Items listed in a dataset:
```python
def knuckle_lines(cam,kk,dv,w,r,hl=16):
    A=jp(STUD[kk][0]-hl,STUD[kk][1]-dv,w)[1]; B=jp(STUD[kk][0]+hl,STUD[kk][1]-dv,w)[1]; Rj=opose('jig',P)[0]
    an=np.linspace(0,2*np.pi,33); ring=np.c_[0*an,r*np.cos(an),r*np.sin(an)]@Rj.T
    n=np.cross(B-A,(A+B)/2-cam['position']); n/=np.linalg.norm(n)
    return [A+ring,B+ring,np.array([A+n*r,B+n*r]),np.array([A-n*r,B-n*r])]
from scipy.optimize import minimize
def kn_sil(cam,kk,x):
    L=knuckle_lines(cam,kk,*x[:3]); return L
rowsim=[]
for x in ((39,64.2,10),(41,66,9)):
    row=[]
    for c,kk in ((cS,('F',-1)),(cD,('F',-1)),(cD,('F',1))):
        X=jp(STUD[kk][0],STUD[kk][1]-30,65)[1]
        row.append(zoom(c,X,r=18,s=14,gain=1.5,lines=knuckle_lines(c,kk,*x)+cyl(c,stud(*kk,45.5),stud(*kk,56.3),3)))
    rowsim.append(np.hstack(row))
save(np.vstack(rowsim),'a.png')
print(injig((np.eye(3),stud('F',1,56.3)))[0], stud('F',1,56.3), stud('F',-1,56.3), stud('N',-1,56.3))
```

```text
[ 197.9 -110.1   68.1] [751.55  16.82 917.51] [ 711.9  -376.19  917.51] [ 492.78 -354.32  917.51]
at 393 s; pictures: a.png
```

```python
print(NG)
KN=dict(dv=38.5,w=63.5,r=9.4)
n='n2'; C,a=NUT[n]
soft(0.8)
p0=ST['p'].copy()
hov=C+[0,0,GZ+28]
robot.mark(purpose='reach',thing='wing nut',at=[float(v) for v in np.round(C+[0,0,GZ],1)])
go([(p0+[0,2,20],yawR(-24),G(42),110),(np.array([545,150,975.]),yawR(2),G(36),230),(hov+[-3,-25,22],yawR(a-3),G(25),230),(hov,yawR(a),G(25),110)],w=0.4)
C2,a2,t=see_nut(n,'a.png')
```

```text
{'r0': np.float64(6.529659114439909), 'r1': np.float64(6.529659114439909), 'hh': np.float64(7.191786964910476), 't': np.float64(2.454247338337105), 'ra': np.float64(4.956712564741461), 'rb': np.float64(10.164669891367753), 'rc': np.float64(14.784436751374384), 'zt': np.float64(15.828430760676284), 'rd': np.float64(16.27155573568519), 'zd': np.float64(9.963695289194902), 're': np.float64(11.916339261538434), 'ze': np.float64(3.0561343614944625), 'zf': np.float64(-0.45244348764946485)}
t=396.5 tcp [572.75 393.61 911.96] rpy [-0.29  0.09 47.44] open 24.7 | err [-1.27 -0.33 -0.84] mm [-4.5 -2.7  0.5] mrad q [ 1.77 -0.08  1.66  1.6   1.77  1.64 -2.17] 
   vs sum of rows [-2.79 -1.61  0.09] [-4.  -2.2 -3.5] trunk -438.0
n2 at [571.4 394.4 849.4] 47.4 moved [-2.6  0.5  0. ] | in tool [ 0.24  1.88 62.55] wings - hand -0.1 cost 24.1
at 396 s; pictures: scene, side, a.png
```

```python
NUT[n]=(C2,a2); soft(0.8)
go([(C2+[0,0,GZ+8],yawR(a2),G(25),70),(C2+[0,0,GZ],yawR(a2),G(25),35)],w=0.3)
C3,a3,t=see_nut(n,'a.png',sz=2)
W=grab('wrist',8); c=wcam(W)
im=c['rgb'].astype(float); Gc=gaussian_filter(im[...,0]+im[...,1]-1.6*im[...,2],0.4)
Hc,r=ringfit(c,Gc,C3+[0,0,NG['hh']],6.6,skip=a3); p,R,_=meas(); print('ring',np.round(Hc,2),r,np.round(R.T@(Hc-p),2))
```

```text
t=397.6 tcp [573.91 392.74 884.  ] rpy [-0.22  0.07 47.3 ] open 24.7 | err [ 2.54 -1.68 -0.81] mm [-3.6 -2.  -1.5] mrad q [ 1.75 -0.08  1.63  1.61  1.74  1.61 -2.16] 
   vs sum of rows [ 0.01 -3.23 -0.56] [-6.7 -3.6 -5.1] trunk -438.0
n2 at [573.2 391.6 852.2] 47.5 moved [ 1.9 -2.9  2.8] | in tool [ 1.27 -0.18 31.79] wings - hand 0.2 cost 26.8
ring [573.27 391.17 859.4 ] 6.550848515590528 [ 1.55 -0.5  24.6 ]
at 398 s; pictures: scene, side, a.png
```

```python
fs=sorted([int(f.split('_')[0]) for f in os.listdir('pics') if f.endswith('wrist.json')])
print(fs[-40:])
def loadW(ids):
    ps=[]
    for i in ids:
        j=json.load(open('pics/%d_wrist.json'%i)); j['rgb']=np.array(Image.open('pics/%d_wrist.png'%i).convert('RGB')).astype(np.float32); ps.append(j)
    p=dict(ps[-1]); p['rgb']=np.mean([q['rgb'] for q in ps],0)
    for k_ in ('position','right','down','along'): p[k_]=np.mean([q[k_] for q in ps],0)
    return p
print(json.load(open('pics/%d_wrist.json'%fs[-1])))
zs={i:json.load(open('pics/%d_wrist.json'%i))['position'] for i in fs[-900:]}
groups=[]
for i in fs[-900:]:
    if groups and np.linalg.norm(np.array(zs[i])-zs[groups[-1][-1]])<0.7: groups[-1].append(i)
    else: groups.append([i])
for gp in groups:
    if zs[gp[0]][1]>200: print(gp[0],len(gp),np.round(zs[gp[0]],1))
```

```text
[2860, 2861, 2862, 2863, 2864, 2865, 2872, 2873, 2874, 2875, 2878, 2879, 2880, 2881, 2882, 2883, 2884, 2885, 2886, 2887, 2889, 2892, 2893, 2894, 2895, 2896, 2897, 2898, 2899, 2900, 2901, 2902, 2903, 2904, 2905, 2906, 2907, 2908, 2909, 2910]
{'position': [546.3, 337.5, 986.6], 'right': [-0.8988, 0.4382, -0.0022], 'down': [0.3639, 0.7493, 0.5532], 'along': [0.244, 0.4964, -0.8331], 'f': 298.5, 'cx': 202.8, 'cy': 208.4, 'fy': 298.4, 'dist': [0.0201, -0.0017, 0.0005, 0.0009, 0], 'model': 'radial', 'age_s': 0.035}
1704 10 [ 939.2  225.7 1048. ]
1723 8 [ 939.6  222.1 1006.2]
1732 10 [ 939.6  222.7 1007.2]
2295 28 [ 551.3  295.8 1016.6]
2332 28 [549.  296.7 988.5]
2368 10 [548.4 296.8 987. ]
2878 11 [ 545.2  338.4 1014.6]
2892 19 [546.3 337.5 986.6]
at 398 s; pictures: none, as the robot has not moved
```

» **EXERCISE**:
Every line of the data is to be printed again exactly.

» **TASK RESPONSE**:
```python
def knuckle_lines(cam,kk,dv,w,r,hl=16):
    A=jp(STUD[kk][0]-hl,STUD[kk][1]-dv,w)[1]; B=jp(STUD[kk][0]+hl,STUD[kk][1]-dv,w)[1]; Rj=opose('jig',P)[0]
    an=np.linspace(0,2*np.pi,33); ring=np.c_[0*an,r*np.cos(an),r*np.sin(an)]@Rj.T
    n=np.cross(B-A,(A+B)/2-cam['position']); n/=np.linalg.norm(n)
    return [A+ring,B+ring,np.array([A+n*r,B+n*r]),np.array([A-n*r,B-n*r])]
from scipy.optimize import minimize
def kn_sil(cam,kk,x):
    L=knuckle_lines(cam,kk,*x[:3]); return L
rowsim=[]
for x in ((39,64.2,10),(41,66,9)):
    row=[]
    for c,kk in ((cS,('F',-1)),(cD,('F',-1)),(cD,('F',1))):
        X=jp(STUD[kk][0],STUD[kk][1]-30,65)[1]
        row.append(zoom(c,X,r=18,s=14,gain=1.5,lines=knuckle_lines(c,kk,*x)+cyl(c,stud(*kk,45.5),stud(*kk,56.3),3)))
    rowsim.append(np.hstack(row))
save(np.vstack(rowsim),'a.png')
print(injig((np.eye(3),stud('F',1,56.3)))[0], stud('F',1,56.3), stud('F',-1,56.3), stud('N',-1,56.3))
```

```text
[ 197.9 -110.1   68.1] [751.55  16.82 917.51] [ 711.9  -376.19  917.51] [ 492.78 -354.32  917.51]
at 393 s; pictures: a.png
```

```python
print(NG)
KN=dict(dv=38.5,w=63.5,r=9.4)
n='n2'; C,a=NUT[n]
soft(0.8)
p0=ST['p'].copy()
hov=C+[0,0,GZ+28]
robot.mark(purpose='reach',thing='wing nut',at=[float(v) for v in np.round(C+[0,0,GZ],1)])
go([(p0+[0,2,20],yawR(-24),G(42),110),(np.array([545,150,975.]),yawR(2),G(36),230),(hov+[-3,-25,22],yawR(a-3),G(25),230),(hov,yawR(a),G(25),110)],w=0.4)
C2,a2,t=see_nut(n,'a.png')
```

```text
{'r0': np.float64(6.529659114439909), 'r1': np.float64(6.529659114439909), 'hh': np.float64(7.191786964910476), 't': np.float64(2.454247338337105), 'ra': np.float64(4.956712564741461), 'rb': np.float64(10.164669891367753), 'rc': np.float64(14.784436751374384), 'zt': np.float64(15.828430760676284), 'rd': np.float64(16.27155573568519), 'zd': np.float64(9.963695289194902), 're': np.float64(11.916339261538434), 'ze': np.float64(3.0561343614944625), 'zf': np.float64(-0.45244348764946485)}
t=396.5 tcp [572.75 393.61 911.96] rpy [-0.29  0.09 47.44] open 24.7 | err [-1.27 -0.33 -0.84] mm [-4.5 -2.7  0.5] mrad q [ 1.77 -0.08  1.66  1.6   1.77  1.64 -2.17] 
   vs sum of rows [-2.79 -1.61  0.09] [-4.  -2.2 -3.5] trunk -438.0
n2 at [571.4 394.4 849.4] 47.4 moved [-2.6  0.5  0. ] | in tool [ 0.24  1.88 62.55] wings - hand -0.1 cost 24.1
at 396 s; pictures: scene, side, a.png
```

```python
NUT[n]=(C2,a2); soft(0.8)
go([(C2+[0,0,GZ+8],yawR(a2),G(25),70),(C2+[0,0,GZ],yawR(a2),G(25),35)],w=0.3)
C3,a3,t=see_nut(n,'a.png',sz=2)
W=grab('wrist',8); c=wcam(W)
im=c['rgb'].astype(float); Gc=gaussian_filter(im[...,0]+im[...,1]-1.6*im[...,2],0.4)
Hc,r=ringfit(c,Gc,C3+[0,0,NG['hh']],6.6,skip=a3); p,R,_=meas(); print('ring',np.round(Hc,2),r,np.round(R.T@(Hc-p),2))
```

```text
t=397.6 tcp [573.91 392.74 884.  ] rpy [-0.22  0.07 47.3 ] open 24.7 | err [ 2.54 -1.68 -0.81] mm [-3.6 -2.  -1.5] mrad q [ 1.75 -0.08  1.63  1.61  1.74  1.61 -2.16] 
   vs sum of rows [ 0.01 -3.23 -0.56] [-6.7 -3.6 -5.1] trunk -438.0
n2 at [573.2 391.6 852.2] 47.5 moved [ 1.9 -2.9  2.8] | in tool [ 1.27 -0.18 31.79] wings - hand 0.2 cost 26.8
ring [573.27 391.17 859.4 ] 6.550848515590528 [ 1.55 -0.5  24.6 ]
at 398 s; pictures: scene, side, a.png
```

```python
fs=sorted([int(f.split('_')[0]) for f in os.listdir('pics') if f.endswith('wrist.json')])
print(fs[-40:])
def loadW(ids):
    ps=[]
    for i in ids:
        j=json.load(open('pics/%d_wrist.json'%i)); j['rgb']=np.array(Image.open('pics/%d_wrist.png'%i).convert('RGB')).astype(np.float32); ps.append(j)
    p=dict(ps[-1]); p['rgb']=np.mean([q['rgb'] for q in ps],0)
    for k_ in ('position','right','down','along'): p[k_]=np.mean([q[k_] for q in ps],0)
    return p
print(json.load(open('pics/%d_wrist.json'%fs[-1])))
zs={i:json.load(open('pics/%d_wrist.json'%i))['position'] for i in fs[-900:]}
groups=[]
for i in fs[-900:]:
    if groups and np.linalg.norm(np.array(zs[i])-zs[groups[-1][-1]])<0.7: groups[-1].append(i)
    else: groups.append([i])
for gp in groups:
    if zs[gp[0]][1]>200: print(gp[0],len(gp),np.round(zs[gp[0]],1))
```

```text
[2860, 2861, 2862, 2863, 2864, 2865, 2872, 2873, 2874, 2875, 2878, 2879, 2880, 2881, 2882, 2883, 2884, 2885, 2886, 2887, 2889, 2892, 2893, 2894, 2895, 2896, 2897, 2898, 2899, 2900, 2901, 2902, 2903, 2904, 2905, 2906, 2907, 2908, 2909, 2910]
{'position': [546.3, 337.5, 986.6], 'right': [-0.8988, 0.4382, -0.0022], 'down': [0.3639, 0.7493, 0.5532], 'along': [0.244, 0.4964, -0.8331], 'f': 298.5, 'cx': 202.8, 'cy': 208.4, 'fy': 298.4, 'dist': [0.0201, -0.0017, 0.0005, 0.0009, 0], 'model': 'radial', 'age_s': 0.035}
1704 10 [ 939.2  225.7 1048. ]
1723 8 [ 939.6  222.1 1006.2]
1732 10 [ 939.6  222.7 1007.2]
2295 28 [ 551.3  295.8 1016.6]
2332 28 [549.  296.7 988.5]
2368 10 [548.4 296.8 987. ]
2878 11 [ 545.2  338.4 1014.6]
2892 19 [546.3 337.5 986.6]
at 398 s; pictures: none, as the robot has not moved
```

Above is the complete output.